Another observational study conducted in 2002 showed that average L and Z levels were 32% lower in AMD eyes than in control eyes, in elderly subjects, provided the latter were not consuming high doses of L supplements.

This study demonstrated that average levels of macular pigments in patients who had begun to regularly consume supplements containing high doses of L (> 4 mg/day) after the initial diagnosis of AMD were within the normal range and significantly higher than in AMD patients not consuming this supplementation⁽²⁵⁾.

In 2006, the POLA study (Pathologies Oculaires Liées a l’Age) found that high plasma L and total L and Z concentrations are associated with a reduced risk of age-related maculopathy (ARM)⁽²⁶⁾.

CAREDS (Carotenoids in Age-related Eye Disease Study): in this observational study, conducted in 2006, no statistically significant differences in intermediate AMD prevalence were found between subjects with high and low dietary intakes of L plus Z.

However, analysis of a sub-group of women under 75 with stable L plus Z intakes revealed a reduced risk of this subtype of AMD in association with a high dietary intake of those antioxidants.

A diet rich in L plus Z may protect against intermediate AMD⁽²⁷⁾.

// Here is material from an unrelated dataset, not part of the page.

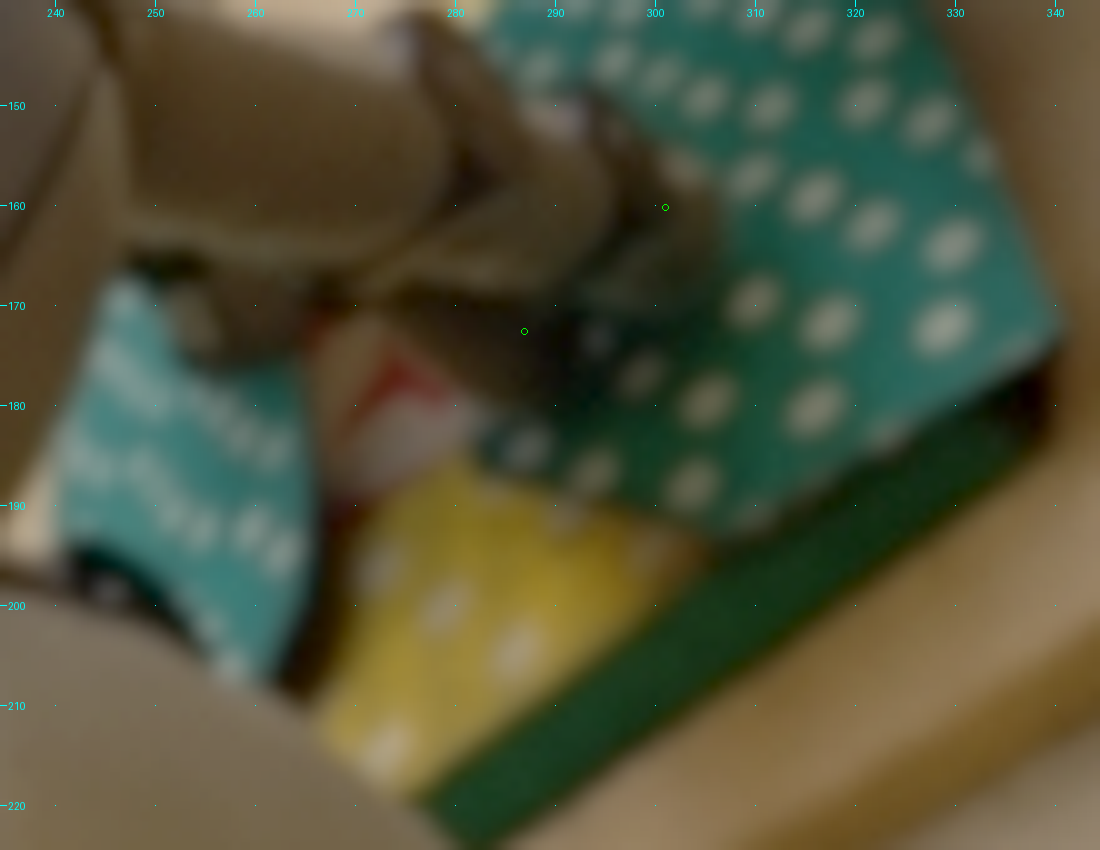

In 2007, AREDS (Age-related Eye Disease Study report 22), a case-control study with 4519 participants, concluded that a high dietary intake of L and Z was independently associated with a decreased likelihood of neovascular AMD, geographic atrophy, and large and extensive drusen⁽²⁸⁾.

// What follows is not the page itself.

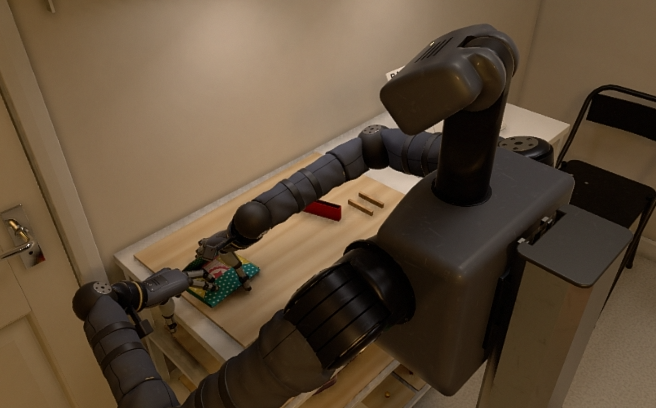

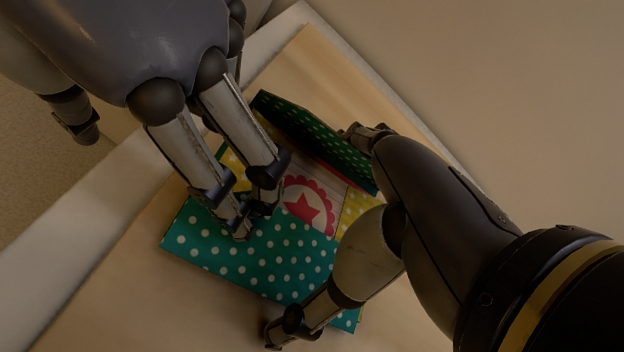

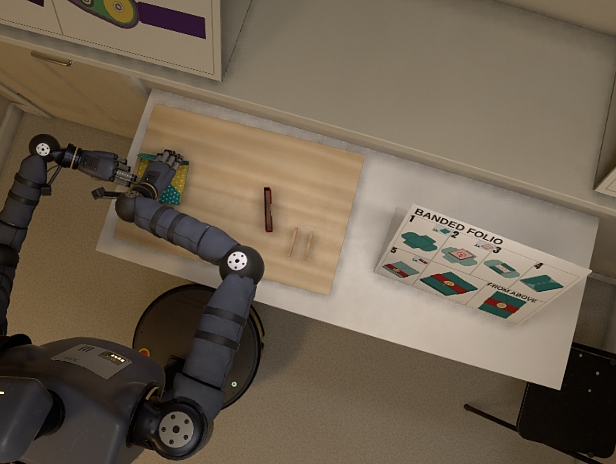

Up to the present date, seven important interventional studies have investigated the role of L supplementation in AMD patients^(29-35).

Of the aforementioned studies, two assume major importance: LAST (Lutein Antioxidant Supplementation Trial) was the first study to show that L supplementation improved visual function in AMD patients.

Furthermore, it reinforced the notion that AMD is a nutrition-responsive disease.

The results of this trial were confirmed in 2004.

In this trial, 90 AMD patients received either a daily supplement consisting of 10mg of L, a supplement consisting of 10 mg of L and a mixed antioxidant formula (containing vitamin A, beta-carotene, vitamin C, vitamin E, vitamin B complex, copper, zinc, manganese, magnesium, selenium and other minerals), or placebo, for 12 months.

Results showed that patients receiving the L supplement displayed significant improvements in several objective visual function measures (contrast sensitivity or visual acuity) when compared to the placebo group.

Slightly better results were observed in subjects consuming the combined supplement(34). CARMA (Carotenoids in Age-related Maculopathy Study) was an important European intervention study, published in 2008.

This randomised, double-blind clinical trial of antioxidant supplementation versus placebo enrolled 433 patients from two centres in Ireland, with signs of early AMD of sufficient severity in at least one eye, or any level of AMD in one eye and late AMD (neovascular AMD or central geographic atrophy) in the fellow eye.

The aim of the CARMA Study was to investigate whether administration of 12 mg of L and 2 mg of Z, in combination with antioxidants (120 mg of vitamin C, 15mg of vitamin E, 20mg of zinc and 0.4 mg of copper), had a beneficial effect on visual function and/or was able to delay progression of early to late disease stages.

The primary outcome was improved or distance visual acuity was preserved at 12 months.

Although no beneficial effects were demonstrated in the primary outcome measure at the stated end point (12 months), secondary outcomes favoured the supplemented group⁽³⁵⁾.